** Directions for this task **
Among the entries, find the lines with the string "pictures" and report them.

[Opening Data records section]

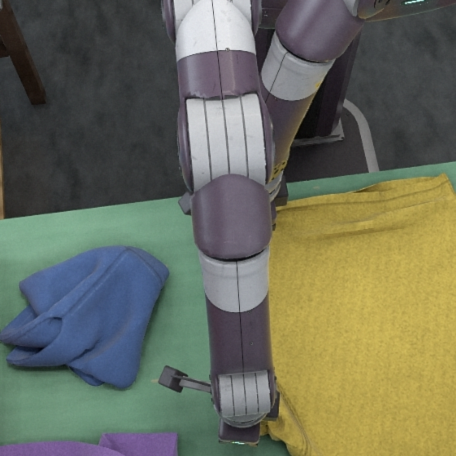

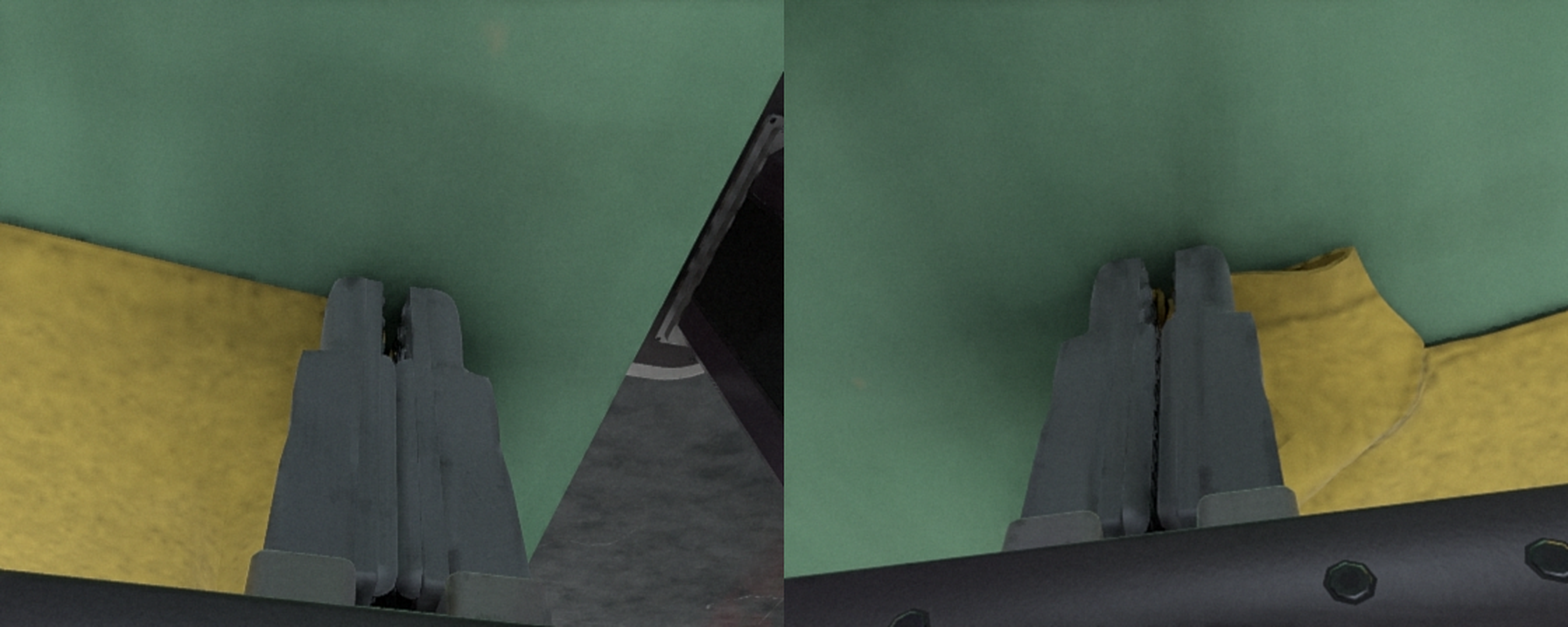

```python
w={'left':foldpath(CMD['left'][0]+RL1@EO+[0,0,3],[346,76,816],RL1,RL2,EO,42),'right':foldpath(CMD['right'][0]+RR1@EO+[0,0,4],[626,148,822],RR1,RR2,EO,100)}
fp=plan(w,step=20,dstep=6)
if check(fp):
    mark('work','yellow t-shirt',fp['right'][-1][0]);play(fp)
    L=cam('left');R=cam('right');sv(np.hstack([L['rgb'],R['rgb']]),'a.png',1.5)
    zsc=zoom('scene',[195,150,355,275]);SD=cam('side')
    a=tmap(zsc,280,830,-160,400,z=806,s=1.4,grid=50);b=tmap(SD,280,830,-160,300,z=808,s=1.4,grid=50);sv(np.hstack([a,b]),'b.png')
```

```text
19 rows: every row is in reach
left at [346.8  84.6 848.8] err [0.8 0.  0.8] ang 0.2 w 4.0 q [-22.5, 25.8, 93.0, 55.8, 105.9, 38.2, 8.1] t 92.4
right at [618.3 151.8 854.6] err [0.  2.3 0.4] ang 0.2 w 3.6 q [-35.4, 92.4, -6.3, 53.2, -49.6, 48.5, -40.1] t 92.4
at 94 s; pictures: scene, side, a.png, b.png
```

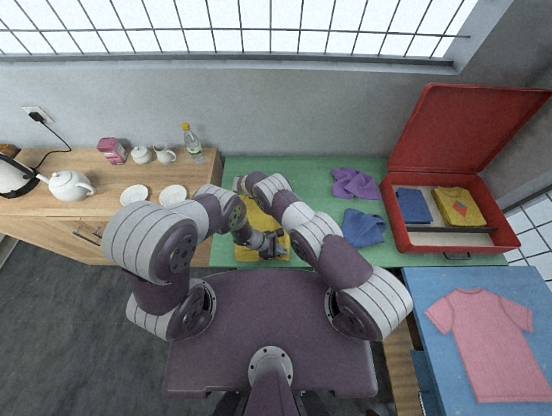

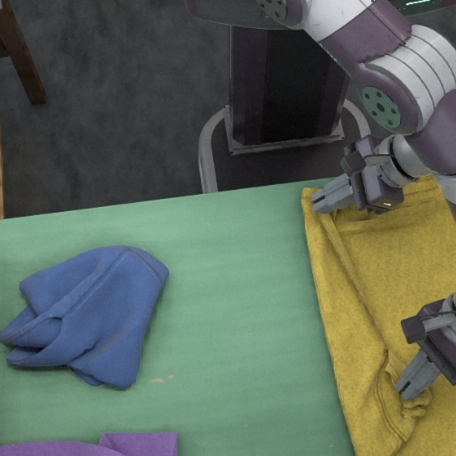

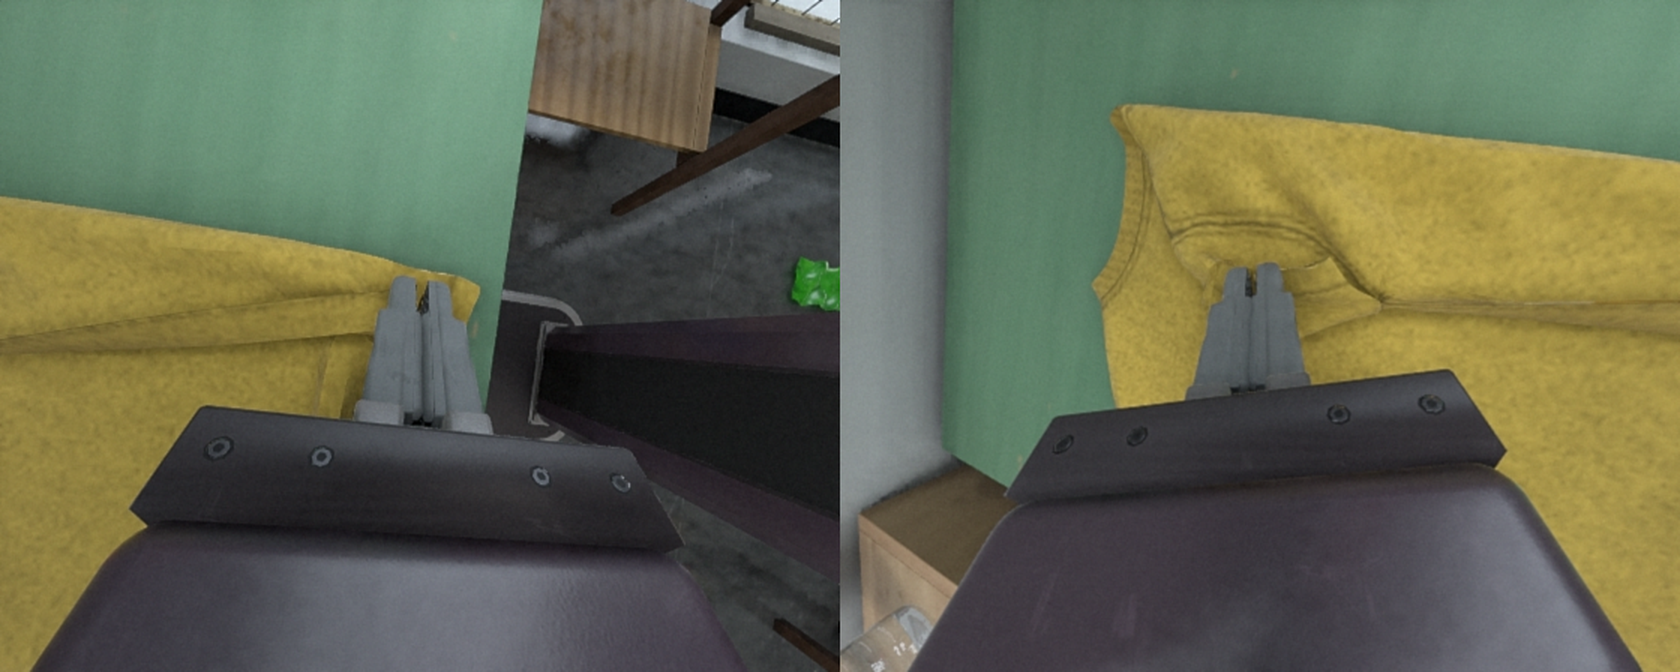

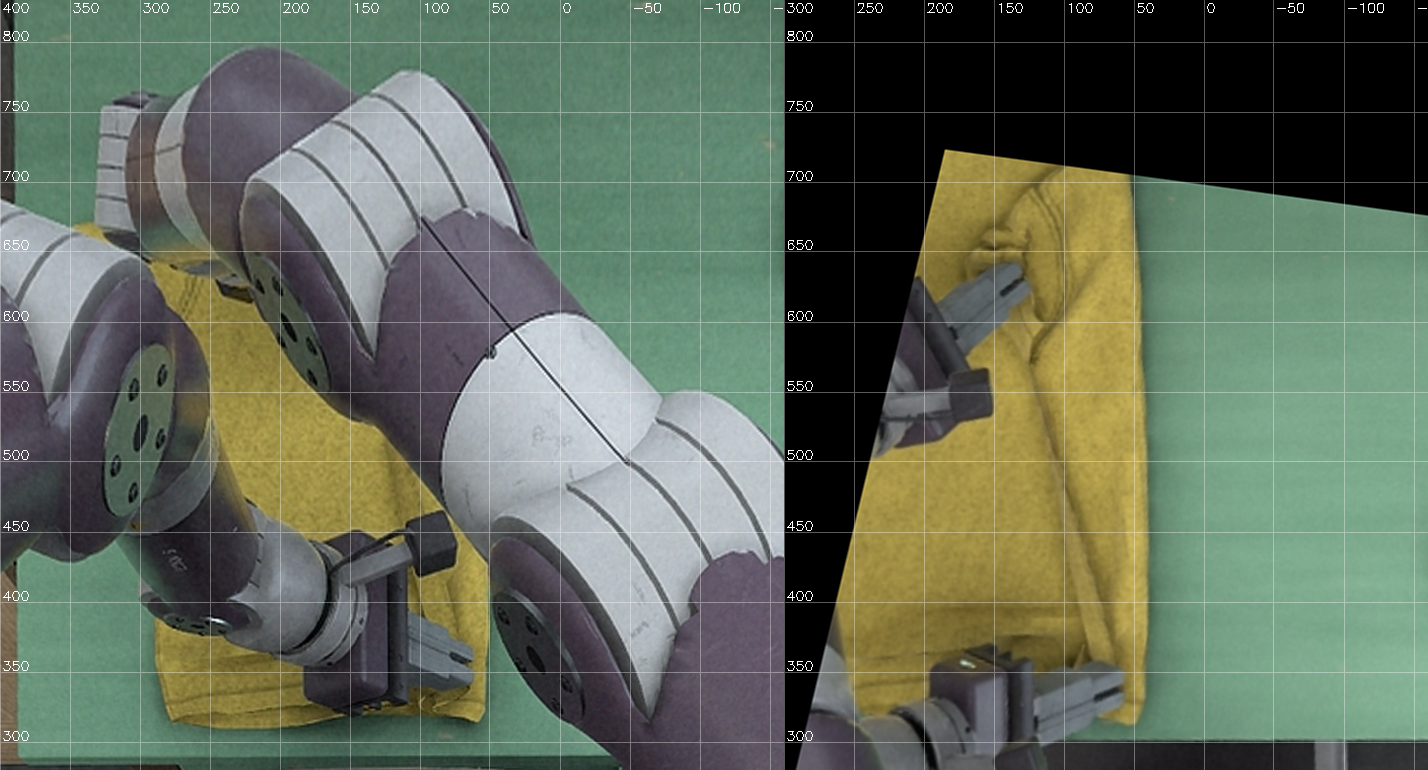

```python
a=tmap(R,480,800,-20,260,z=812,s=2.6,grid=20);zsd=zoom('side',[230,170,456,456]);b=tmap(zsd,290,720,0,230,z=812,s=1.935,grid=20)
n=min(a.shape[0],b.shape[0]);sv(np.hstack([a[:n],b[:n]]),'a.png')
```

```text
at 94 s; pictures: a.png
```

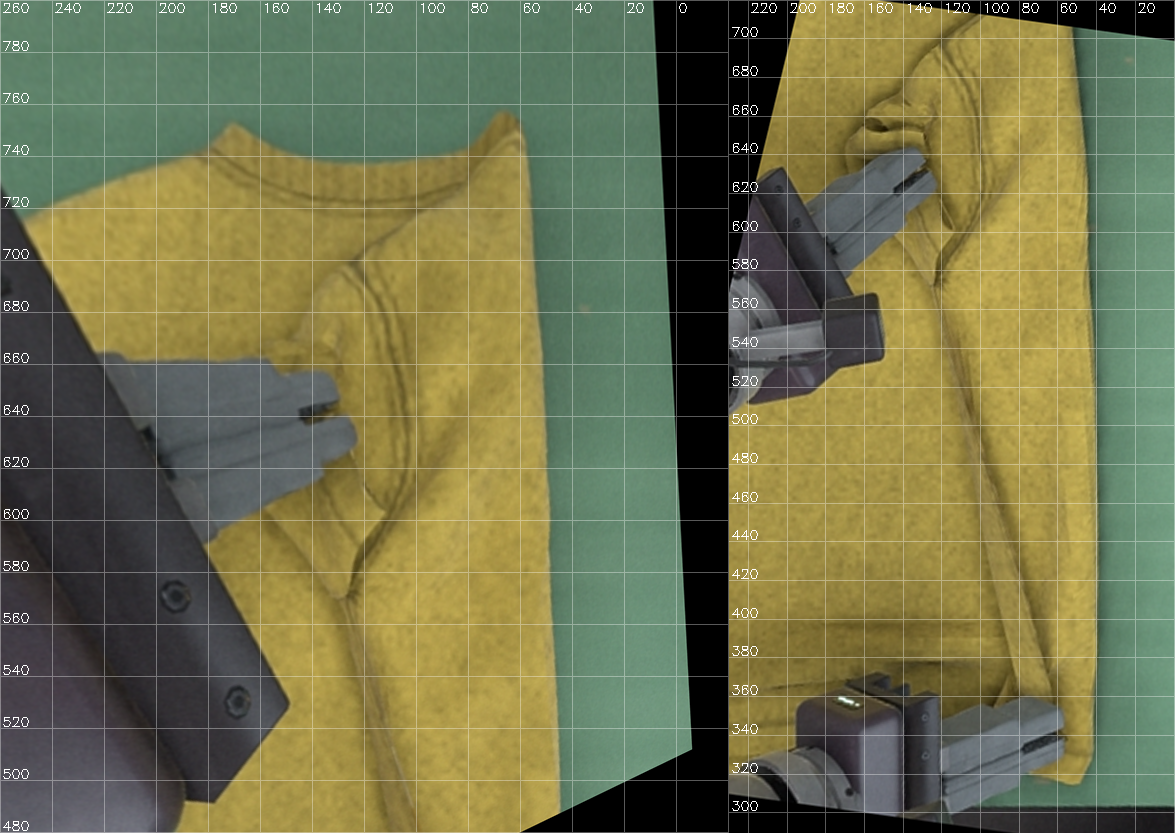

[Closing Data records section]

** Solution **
at 94 s; pictures: scene, side, a.png, b.png
at 94 s; pictures: a.png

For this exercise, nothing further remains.